3D scene representations have gained immense popularity in recent years. Methods that use Neural Radiance fields are versatile for traditional tasks such as novel view synthesis. In recent times, some work has emerged that aims to extend the functionality of NeRF beyond view synthesis, for semantically aware tasks such as editing and segmentation using 3D feature field distillation from 2D foundation models. However, these methods have two major limitations: (a) they are limited by the rendering speed of NeRF pipelines, and (b) implicitly represented feature fields suffer from continuity artifacts reducing feature quality. Recently, 3D Gaussian Splatting has shown state-of-the-art performance on real-time radiance field rendering. In this work, we go one step further: in addition to radiance field rendering, we enable 3D Gaussian splatting on arbitrary-dimension semantic features via 2D foundation model distillation. This translation is not straightforward: naively incorporating feature fields in the 3DGS framework encounters significant challenges, notably the disparities in spatial resolution and channel consistency between RGB images and feature maps. We propose architectural and training changes to efficiently avert this problem. Our proposed method is general, and our experiments showcase novel view semantic segmentation, language-guided editing and segment anything through learning feature fields from state-of-the-art 2D foundation models such as SAM and CLIP-LSeg. Across experiments, our distillation method is able to provide comparable or better results, while being significantly faster to both train and render. Additionally, to the best of our knowledge, we are the first method to enable point and bounding-box prompting for radiance field manipulation, by leveraging the SAM model. Project website at: https://feature-3dgs.github.io/

Figures (10)

• Figure 1: An overview of our method. We adopt the same 3D Gaussian initialization from sparse SfM point clouds as utilized in 3DGS, with the addition of an essential attribute: the semantic feature. Our primary innovation lies in the development of a Parallel N-dimensional Gaussian Rasterizer, complemented by a convolutional speed-up module as an optional branch. This configuration is adept at rapidly rendering arbitrarily high-dimensional features without sacrificing downstream performance.
• Figure 2: Novel view semantic segmentation (LSeg) results on scenes from Replica dataset straub2019replica and LLFF dataset mildenhall2019local. (a) We show examples of original images in training views together with the ground-truth feature visualizations. (b) We compare the qualitative segmentation results using our Feature 3DGS with the NeRF-DFF kobayashi2022decomposing. Our inference is 1.66$\times$ faster when rendered feature $dim = 128$. Our method demonstrates more fine-grained segmentation results with higher-quality feature maps.
• Figure 3: Comparison of SAM segmentation results obtained by (a) naively applying the SAM encoder-decoder module to a novel-view rendered image with (b) directly decoding a rendered feature.

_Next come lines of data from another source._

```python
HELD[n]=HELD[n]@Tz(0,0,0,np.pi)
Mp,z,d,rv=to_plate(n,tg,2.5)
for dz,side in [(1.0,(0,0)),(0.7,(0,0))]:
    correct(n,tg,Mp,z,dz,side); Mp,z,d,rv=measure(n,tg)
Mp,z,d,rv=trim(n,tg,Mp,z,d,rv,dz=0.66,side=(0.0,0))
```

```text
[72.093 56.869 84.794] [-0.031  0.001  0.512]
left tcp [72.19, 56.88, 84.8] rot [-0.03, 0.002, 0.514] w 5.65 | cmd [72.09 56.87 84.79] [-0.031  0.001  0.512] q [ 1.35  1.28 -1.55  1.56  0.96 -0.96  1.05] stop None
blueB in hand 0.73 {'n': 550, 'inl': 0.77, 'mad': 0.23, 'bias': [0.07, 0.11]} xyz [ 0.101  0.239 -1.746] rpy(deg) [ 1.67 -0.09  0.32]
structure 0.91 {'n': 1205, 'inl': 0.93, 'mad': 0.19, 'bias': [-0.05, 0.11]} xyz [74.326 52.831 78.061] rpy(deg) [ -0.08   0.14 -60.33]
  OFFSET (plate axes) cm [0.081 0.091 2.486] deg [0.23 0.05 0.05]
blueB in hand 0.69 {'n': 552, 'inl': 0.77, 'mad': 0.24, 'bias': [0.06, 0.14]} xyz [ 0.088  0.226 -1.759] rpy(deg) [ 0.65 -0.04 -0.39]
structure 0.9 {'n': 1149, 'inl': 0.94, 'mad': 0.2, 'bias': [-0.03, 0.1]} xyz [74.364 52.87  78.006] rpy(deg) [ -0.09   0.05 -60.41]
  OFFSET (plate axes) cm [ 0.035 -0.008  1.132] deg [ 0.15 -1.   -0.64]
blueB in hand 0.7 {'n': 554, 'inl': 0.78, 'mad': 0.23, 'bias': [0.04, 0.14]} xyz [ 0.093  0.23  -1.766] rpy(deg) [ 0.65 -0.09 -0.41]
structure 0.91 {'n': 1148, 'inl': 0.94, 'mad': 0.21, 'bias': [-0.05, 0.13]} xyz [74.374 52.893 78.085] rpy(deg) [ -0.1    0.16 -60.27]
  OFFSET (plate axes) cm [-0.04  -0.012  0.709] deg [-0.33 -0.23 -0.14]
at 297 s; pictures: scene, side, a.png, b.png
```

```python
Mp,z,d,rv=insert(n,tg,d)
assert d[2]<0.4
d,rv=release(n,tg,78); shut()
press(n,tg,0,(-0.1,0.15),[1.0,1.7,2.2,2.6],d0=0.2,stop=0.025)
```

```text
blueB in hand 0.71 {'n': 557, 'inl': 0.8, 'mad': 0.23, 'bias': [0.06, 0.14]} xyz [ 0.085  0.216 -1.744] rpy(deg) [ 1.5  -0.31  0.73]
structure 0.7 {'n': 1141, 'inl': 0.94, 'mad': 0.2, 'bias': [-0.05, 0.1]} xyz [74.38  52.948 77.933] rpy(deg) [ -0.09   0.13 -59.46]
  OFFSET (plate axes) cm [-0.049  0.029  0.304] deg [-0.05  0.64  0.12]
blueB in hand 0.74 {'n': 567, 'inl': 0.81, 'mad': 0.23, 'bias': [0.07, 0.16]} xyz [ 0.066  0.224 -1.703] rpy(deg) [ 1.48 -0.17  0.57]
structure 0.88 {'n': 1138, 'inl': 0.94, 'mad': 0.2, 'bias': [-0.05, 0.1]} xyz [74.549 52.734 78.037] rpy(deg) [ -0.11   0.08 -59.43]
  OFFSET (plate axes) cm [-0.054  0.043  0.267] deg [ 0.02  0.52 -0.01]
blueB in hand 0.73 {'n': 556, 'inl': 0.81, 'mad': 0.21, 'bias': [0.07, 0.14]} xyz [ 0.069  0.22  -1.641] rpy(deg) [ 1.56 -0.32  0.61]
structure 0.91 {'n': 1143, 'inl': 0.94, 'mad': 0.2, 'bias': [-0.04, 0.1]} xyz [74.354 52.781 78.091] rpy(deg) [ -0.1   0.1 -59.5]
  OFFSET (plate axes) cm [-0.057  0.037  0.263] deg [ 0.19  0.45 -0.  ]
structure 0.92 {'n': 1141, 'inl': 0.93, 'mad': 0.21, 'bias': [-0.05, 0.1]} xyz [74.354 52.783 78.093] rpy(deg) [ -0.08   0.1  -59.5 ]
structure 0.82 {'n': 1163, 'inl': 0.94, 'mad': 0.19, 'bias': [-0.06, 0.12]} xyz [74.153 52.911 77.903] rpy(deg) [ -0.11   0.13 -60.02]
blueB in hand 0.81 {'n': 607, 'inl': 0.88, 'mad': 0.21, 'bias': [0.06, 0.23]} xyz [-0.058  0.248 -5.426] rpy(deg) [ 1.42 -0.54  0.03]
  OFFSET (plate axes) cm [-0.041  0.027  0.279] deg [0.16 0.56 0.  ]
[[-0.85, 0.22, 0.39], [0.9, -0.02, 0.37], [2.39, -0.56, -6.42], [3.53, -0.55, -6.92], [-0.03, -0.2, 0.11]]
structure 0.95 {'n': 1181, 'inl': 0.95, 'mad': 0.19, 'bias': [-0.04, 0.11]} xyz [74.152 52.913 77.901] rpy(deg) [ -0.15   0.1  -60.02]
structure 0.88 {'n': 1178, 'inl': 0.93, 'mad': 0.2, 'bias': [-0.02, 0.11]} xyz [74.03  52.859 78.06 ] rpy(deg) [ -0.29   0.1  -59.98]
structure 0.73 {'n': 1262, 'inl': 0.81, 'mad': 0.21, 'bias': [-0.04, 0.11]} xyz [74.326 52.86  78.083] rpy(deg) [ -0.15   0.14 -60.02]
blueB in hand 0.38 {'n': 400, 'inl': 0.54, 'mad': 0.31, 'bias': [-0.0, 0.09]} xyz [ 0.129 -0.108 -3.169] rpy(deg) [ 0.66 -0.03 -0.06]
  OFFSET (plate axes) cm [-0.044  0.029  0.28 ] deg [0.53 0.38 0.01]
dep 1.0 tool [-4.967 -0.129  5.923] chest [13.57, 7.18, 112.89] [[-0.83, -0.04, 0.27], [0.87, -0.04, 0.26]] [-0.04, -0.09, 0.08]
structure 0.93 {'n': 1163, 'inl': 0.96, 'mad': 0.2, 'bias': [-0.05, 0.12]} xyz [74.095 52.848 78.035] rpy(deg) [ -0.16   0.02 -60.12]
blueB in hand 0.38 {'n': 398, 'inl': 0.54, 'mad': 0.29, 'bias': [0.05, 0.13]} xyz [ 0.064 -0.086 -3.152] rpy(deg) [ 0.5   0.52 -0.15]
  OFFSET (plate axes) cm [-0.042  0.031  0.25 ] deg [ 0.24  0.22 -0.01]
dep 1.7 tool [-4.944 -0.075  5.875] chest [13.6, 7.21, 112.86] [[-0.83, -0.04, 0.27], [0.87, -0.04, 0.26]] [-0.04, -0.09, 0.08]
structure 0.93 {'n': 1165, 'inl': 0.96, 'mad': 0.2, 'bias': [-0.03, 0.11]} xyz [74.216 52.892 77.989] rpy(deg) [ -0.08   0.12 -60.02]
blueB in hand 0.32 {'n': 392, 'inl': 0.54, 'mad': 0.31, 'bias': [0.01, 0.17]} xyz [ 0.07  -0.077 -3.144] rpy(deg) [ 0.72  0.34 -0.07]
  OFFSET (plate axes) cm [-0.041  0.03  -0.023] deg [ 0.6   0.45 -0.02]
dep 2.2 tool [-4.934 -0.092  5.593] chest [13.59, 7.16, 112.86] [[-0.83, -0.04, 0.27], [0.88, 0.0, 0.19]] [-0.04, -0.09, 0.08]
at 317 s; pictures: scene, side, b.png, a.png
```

Our method is up to $1.7\times$ faster in total inference speed including rendering and segmentation while preserving the quality of segmentation masks. Scene from hedman2018deep.
• Figure 4: Novel view segmentation (SAM) results compared with NeRF-DFF. (Upper) NeRF-DFF method presents lower-quality segmentation masks - note the failure on segmenting the cup from the bear and the coarse-grained mask boundary on the bear's leg in box-prompted results. (Lower) Our method provides higher-quality masks with more fine-grained segmentation details. Scene from kerr2023lerf.
• Figure 5: Demonstration of results with various language-guided edit operations by querying the 3D feature field and comparison with NeRF-DFF (a) We compare our edit results with NeRF-DFF method on the sample dataset provided by NeRF-DFF kobayashi2022decomposing. Note that our method outperforms NeRF-DFF method by extracting the entire banana hidden by an apple in the original image and with less floaters in the background. (b) We demonstrate results with deletion and appearance modification on different targets. Note that the car is deleted with background preserved, and the appearance of the leaves changes with the appearance of the stop sign remained the same.